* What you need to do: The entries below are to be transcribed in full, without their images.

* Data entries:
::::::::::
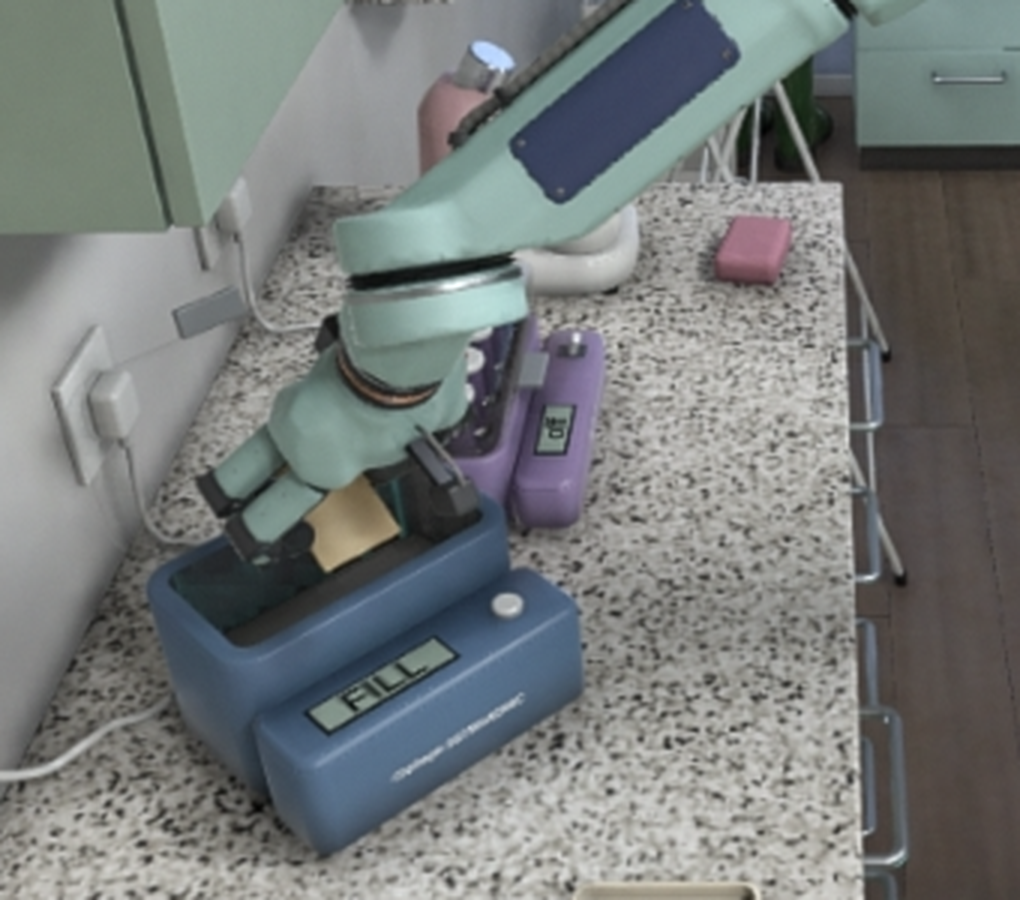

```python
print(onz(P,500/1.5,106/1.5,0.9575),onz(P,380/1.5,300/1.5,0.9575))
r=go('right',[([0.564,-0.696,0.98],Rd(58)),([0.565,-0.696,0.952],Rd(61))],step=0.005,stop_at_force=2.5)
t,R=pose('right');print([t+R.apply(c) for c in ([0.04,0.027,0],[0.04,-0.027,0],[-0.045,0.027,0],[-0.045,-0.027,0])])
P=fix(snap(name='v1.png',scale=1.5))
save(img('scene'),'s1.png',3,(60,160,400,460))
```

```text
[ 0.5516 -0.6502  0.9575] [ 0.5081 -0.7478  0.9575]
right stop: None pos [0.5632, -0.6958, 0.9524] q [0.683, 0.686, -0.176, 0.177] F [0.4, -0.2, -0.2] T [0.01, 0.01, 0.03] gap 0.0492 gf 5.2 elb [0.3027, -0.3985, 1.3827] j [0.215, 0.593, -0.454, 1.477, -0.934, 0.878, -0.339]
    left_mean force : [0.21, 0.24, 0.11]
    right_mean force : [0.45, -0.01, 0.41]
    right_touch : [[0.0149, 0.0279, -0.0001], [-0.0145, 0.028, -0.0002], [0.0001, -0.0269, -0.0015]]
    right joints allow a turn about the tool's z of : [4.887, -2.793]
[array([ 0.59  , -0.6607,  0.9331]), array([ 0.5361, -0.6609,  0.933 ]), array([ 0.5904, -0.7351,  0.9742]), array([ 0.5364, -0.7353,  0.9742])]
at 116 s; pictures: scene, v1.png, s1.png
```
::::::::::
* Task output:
```python
print(onz(P,500/1.5,106/1.5,0.9575),onz(P,380/1.5,300/1.5,0.9575))
r=go('right',[([0.564,-0.696,0.98],Rd(58)),([0.565,-0.696,0.952],Rd(61))],step=0.005,stop_at_force=2.5)
t,R=pose('right');print([t+R.apply(c) for c in ([0.04,0.027,0],[0.04,-0.027,0],[-0.045,0.027,0],[-0.045,-0.027,0])])
P=fix(snap(name='v1.png',scale=1.5))
save(img('scene'),'s1.png',3,(60,160,400,460))
```

```text
[ 0.5516 -0.6502  0.9575] [ 0.5081 -0.7478  0.9575]
right stop: None pos [0.5632, -0.6958, 0.9524] q [0.683, 0.686, -0.176, 0.177] F [0.4, -0.2, -0.2] T [0.01, 0.01, 0.03] gap 0.0492 gf 5.2 elb [0.3027, -0.3985, 1.3827] j [0.215, 0.593, -0.454, 1.477, -0.934, 0.878, -0.339]
    left_mean force : [0.21, 0.24, 0.11]
    right_mean force : [0.45, -0.01, 0.41]
    right_touch : [[0.0149, 0.0279, -0.0001], [-0.0145, 0.028, -0.0002], [0.0001, -0.0269, -0.0015]]
    right joints allow a turn about the tool's z of : [4.887, -2.793]
[array([ 0.59  , -0.6607,  0.9331]), array([ 0.5361, -0.6609,  0.933 ]), array([ 0.5904, -0.7351,  0.9742]), array([ 0.5364, -0.7353,  0.9742])]
at 116 s; pictures: scene, v1.png, s1.png
```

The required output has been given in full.